I was at our friendly neighborhood mega mulch mart a couple of weeks ago, and it appeared as though I had somehow missed some universal homeowner memo requiring the purchase of multiple bags of mulch.  Do Homeowner Associations mandate this sort of thing? Are the color options limited? One can only hope that the red stuff is a violation.

I did start to get a little worried about the prospect of a time when the mulch bags run out, when all that is left is a ripped bag of the maxi bark chunks the size of a bar of Ivory soap.  It is 2012, after all.

I remember a time when only a tiny minority mulched their landscapes (or even referred to their yards as “landscapes”–those were pictures above the couch), and most of them used white pebbles, and strategically planted skinny tufts of grass amidst the stones at random intervals, presumably intended to create a sense of whimsical informality.  It was a God-awful time in landscape history.

No, I am not a Geritol customer, but I have what may be a disproportionate awareness of the past of my parents.  I think it is safe to say that folks who have early memories of the Great Depression and WWII tend to be less vigorous mulchmasters than, for instance, Reagan era Young Republicans.  Granted, it takes a darned spritely octogenarian to spread more than a cut off half-gallon milk jug full of mulch, but it’s more than that. Much, much more. It has been suggested in some academic circles that the rise of the mulch nation and its obsession with putting freshly colored stuff on top of everything may, in fact, have been a tribute to Reagan’s own ever-youthful hair color.  Will this man’s contributions ever cease to amaze? I know.

This all begs the sobering question: what will you do when the mulch runs out? Are you prepared to live without it? Or will you be among the numbers shredding dining room furniture?
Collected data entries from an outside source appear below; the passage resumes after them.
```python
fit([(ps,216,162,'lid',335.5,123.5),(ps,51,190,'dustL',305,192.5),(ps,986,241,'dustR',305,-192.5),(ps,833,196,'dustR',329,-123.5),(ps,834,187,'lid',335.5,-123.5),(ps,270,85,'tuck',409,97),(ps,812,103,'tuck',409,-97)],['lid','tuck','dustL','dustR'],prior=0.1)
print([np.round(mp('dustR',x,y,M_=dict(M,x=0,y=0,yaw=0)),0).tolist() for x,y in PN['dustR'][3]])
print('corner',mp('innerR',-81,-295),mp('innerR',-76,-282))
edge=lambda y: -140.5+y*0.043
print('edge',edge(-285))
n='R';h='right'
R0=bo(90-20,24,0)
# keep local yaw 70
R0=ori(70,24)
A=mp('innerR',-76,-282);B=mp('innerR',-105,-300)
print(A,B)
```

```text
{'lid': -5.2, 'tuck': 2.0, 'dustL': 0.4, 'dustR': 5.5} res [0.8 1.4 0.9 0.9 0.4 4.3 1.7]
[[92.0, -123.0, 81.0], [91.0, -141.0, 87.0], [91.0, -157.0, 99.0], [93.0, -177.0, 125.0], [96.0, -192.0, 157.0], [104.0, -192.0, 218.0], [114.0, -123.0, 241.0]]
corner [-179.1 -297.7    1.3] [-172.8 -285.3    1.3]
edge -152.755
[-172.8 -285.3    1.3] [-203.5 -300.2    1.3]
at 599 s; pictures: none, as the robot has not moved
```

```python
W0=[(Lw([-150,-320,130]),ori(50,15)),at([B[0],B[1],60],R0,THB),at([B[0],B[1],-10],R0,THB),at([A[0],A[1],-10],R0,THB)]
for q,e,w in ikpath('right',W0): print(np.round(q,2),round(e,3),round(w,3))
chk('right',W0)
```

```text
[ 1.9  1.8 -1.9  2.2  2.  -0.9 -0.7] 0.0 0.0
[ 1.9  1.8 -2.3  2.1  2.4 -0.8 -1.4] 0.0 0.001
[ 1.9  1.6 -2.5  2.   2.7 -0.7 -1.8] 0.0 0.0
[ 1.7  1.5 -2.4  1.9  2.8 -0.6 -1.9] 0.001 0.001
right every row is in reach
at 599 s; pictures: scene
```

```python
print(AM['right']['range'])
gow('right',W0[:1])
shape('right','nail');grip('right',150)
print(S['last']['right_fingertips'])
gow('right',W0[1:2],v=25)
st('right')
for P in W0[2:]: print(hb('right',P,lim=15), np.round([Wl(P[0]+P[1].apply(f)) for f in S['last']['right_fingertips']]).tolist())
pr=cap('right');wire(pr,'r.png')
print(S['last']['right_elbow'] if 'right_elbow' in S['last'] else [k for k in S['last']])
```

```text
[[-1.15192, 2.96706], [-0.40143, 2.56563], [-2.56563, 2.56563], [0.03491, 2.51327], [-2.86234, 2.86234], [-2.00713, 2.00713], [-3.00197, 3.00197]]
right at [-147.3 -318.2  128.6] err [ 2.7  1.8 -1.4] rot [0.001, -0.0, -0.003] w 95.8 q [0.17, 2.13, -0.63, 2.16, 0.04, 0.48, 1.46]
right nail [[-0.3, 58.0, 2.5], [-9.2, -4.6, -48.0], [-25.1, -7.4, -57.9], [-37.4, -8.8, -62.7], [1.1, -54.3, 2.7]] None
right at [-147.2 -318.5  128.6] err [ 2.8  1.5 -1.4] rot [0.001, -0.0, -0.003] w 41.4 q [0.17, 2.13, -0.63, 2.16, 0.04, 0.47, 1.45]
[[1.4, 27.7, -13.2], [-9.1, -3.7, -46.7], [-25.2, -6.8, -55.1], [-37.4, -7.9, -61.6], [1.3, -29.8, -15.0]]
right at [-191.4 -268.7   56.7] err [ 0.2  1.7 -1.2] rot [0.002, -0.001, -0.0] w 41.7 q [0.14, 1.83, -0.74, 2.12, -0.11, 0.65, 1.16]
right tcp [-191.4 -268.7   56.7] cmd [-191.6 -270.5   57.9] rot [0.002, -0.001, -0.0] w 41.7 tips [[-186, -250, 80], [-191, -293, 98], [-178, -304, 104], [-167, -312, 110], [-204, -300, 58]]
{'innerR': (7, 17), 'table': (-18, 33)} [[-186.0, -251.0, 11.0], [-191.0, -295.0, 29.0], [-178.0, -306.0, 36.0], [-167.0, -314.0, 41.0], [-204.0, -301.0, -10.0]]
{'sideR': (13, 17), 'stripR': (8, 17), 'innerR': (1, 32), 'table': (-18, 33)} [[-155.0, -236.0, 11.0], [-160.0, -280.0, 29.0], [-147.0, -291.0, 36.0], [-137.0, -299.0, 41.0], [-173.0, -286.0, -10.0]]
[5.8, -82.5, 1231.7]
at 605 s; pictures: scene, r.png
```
4 Responses to “When All the Mulch is Gone”

  1. rackofribs Says:

    But dining room chair mulch would be without the telltale natural mulch scent, strongly reminiscent (in my opinion) of vomit. I’m going to start a furniture shredding movement pronto. Get Pottery Barn on the horn!

    • peachyteachy Says:

      Brilliant! But we will have to be careful to guard against the eventuality of them spraying the shreds with vomit, out of a sentimental attachment to the aroma and to spraying stuff on mulch.

  2. seejaytoo Says:

    Shredded recycled tires? They don’t smell nearly as good as the cocoa bean shell mulches–like you’ve been gardening at Willie Wonka’s. But if we’re going with something we have in abundance that we like the smell of…guess I’m going with discarded wine corks.

    • peachyteachy Says:

      I have heard the mythology about the cocoa hulls and their lovely chocolateyness. But the wine cork mulch? Oh, man, inspiration. Quick, take a picture and get that puppy up on Pinterest!